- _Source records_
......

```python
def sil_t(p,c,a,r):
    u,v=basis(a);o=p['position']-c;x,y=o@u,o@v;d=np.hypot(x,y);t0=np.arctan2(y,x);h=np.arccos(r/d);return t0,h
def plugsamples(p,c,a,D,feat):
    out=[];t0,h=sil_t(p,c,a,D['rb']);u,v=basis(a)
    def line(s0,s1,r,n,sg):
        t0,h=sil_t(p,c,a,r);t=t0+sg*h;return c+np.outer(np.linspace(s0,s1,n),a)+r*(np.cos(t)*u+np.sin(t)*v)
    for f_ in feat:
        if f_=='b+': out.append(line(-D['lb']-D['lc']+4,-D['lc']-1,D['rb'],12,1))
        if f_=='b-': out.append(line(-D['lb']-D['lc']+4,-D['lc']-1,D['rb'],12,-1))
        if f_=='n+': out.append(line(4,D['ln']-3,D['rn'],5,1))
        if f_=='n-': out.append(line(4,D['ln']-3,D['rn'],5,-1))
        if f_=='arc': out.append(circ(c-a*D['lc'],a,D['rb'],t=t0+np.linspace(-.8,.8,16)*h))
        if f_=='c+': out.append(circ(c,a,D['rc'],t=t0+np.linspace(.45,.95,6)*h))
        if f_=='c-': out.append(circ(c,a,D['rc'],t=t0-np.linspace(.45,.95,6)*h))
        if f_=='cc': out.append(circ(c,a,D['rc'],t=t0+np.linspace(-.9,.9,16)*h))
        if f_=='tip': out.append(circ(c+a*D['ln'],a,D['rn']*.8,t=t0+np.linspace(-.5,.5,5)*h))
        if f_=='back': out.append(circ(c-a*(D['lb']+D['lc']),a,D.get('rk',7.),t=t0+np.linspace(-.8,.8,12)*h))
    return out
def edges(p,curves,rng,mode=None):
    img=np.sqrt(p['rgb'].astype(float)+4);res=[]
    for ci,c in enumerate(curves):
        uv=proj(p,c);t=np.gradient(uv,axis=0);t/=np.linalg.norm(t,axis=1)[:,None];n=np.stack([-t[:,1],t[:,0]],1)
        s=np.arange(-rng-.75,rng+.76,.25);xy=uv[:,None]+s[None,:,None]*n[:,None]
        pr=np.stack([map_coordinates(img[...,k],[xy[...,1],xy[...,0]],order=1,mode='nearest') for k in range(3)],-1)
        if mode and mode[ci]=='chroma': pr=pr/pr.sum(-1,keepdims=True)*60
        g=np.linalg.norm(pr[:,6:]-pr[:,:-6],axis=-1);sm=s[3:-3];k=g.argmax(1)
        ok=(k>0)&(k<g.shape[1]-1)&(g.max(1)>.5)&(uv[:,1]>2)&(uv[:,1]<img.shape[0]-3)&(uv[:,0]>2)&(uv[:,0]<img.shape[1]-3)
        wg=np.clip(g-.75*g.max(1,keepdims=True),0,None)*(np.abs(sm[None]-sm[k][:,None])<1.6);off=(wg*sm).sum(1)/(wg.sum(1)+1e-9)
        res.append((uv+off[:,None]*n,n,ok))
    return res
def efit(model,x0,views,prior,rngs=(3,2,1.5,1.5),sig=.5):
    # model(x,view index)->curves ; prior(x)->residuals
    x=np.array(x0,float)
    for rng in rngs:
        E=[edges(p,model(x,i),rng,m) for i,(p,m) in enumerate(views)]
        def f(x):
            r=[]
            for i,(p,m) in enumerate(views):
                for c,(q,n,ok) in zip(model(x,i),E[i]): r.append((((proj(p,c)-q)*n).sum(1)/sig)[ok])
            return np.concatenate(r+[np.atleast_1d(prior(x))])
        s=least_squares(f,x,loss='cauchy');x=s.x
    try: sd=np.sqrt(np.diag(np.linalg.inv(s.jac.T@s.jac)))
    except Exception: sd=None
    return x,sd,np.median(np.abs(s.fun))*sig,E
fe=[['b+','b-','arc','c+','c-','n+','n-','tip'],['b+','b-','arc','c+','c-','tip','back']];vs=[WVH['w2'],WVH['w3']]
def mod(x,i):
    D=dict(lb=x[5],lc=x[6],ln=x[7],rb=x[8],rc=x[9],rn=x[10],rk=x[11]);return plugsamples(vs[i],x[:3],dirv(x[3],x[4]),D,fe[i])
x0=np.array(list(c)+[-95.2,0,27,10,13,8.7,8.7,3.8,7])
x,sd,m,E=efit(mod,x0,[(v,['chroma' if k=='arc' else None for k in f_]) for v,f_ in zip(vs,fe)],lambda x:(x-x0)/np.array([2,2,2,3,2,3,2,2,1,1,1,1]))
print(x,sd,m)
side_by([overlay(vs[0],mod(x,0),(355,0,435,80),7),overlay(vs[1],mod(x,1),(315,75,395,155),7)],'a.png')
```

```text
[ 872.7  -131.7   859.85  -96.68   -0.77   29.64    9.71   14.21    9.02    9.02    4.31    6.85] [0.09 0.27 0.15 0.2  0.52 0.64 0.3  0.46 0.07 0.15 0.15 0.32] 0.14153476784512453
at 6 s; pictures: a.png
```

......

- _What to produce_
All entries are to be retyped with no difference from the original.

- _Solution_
```python
def sil_t(p,c,a,r):
    u,v=basis(a);o=p['position']-c;x,y=o@u,o@v;d=np.hypot(x,y);t0=np.arctan2(y,x);h=np.arccos(r/d);return t0,h
def plugsamples(p,c,a,D,feat):
    out=[];t0,h=sil_t(p,c,a,D['rb']);u,v=basis(a)
    def line(s0,s1,r,n,sg):
        t0,h=sil_t(p,c,a,r);t=t0+sg*h;return c+np.outer(np.linspace(s0,s1,n),a)+r*(np.cos(t)*u+np.sin(t)*v)
    for f_ in feat:
        if f_=='b+': out.append(line(-D['lb']-D['lc']+4,-D['lc']-1,D['rb'],12,1))
        if f_=='b-': out.append(line(-D['lb']-D['lc']+4,-D['lc']-1,D['rb'],12,-1))
        if f_=='n+': out.append(line(4,D['ln']-3,D['rn'],5,1))
        if f_=='n-': out.append(line(4,D['ln']-3,D['rn'],5,-1))
        if f_=='arc': out.append(circ(c-a*D['lc'],a,D['rb'],t=t0+np.linspace(-.8,.8,16)*h))
        if f_=='c+': out.append(circ(c,a,D['rc'],t=t0+np.linspace(.45,.95,6)*h))
        if f_=='c-': out.append(circ(c,a,D['rc'],t=t0-np.linspace(.45,.95,6)*h))
        if f_=='cc': out.append(circ(c,a,D['rc'],t=t0+np.linspace(-.9,.9,16)*h))
        if f_=='tip': out.append(circ(c+a*D['ln'],a,D['rn']*.8,t=t0+np.linspace(-.5,.5,5)*h))
        if f_=='back': out.append(circ(c-a*(D['lb']+D['lc']),a,D.get('rk',7.),t=t0+np.linspace(-.8,.8,12)*h))
    return out
def edges(p,curves,rng,mode=None):
    img=np.sqrt(p['rgb'].astype(float)+4);res=[]
    for ci,c in enumerate(curves):
        uv=proj(p,c);t=np.gradient(uv,axis=0);t/=np.linalg.norm(t,axis=1)[:,None];n=np.stack([-t[:,1],t[:,0]],1)
        s=np.arange(-rng-.75,rng+.76,.25);xy=uv[:,None]+s[None,:,None]*n[:,None]
        pr=np.stack([map_coordinates(img[...,k],[xy[...,1],xy[...,0]],order=1,mode='nearest') for k in range(3)],-1)
        if mode and mode[ci]=='chroma': pr=pr/pr.sum(-1,keepdims=True)*60
        g=np.linalg.norm(pr[:,6:]-pr[:,:-6],axis=-1);sm=s[3:-3];k=g.argmax(1)
        ok=(k>0)&(k<g.shape[1]-1)&(g.max(1)>.5)&(uv[:,1]>2)&(uv[:,1]<img.shape[0]-3)&(uv[:,0]>2)&(uv[:,0]<img.shape[1]-3)
        wg=np.clip(g-.75*g.max(1,keepdims=True),0,None)*(np.abs(sm[None]-sm[k][:,None])<1.6);off=(wg*sm).sum(1)/(wg.sum(1)+1e-9)
        res.append((uv+off[:,None]*n,n,ok))
    return res
def efit(model,x0,views,prior,rngs=(3,2,1.5,1.5),sig=.5):
    # model(x,view index)->curves ; prior(x)->residuals
    x=np.array(x0,float)
    for rng in rngs:
        E=[edges(p,model(x,i),rng,m) for i,(p,m) in enumerate(views)]
        def f(x):
            r=[]
            for i,(p,m) in enumerate(views):
                for c,(q,n,ok) in zip(model(x,i),E[i]): r.append((((proj(p,c)-q)*n).sum(1)/sig)[ok])
            return np.concatenate(r+[np.atleast_1d(prior(x))])
        s=least_squares(f,x,loss='cauchy');x=s.x
    try: sd=np.sqrt(np.diag(np.linalg.inv(s.jac.T@s.jac)))
    except Exception: sd=None
    return x,sd,np.median(np.abs(s.fun))*sig,E
fe=[['b+','b-','arc','c+','c-','n+','n-','tip'],['b+','b-','arc','c+','c-','tip','back']];vs=[WVH['w2'],WVH['w3']]
def mod(x,i):
    D=dict(lb=x[5],lc=x[6],ln=x[7],rb=x[8],rc=x[9],rn=x[10],rk=x[11]);return plugsamples(vs[i],x[:3],dirv(x[3],x[4]),D,fe[i])
x0=np.array(list(c)+[-95.2,0,27,10,13,8.7,8.7,3.8,7])
x,sd,m,E=efit(mod,x0,[(v,['chroma' if k=='arc' else None for k in f_]) for v,f_ in zip(vs,fe)],lambda x:(x-x0)/np.array([2,2,2,3,2,3,2,2,1,1,1,1]))
print(x,sd,m)
side_by([overlay(vs[0],mod(x,0),(355,0,435,80),7),overlay(vs[1],mod(x,1),(315,75,395,155),7)],'a.png')
```

```text
[ 872.7  -131.7   859.85  -96.68   -0.77   29.64    9.71   14.21    9.02    9.02    4.31    6.85] [0.09 0.27 0.15 0.2  0.52 0.64 0.3  0.46 0.07 0.15 0.15 0.32] 0.14153476784512453
at 6 s; pictures: a.png
```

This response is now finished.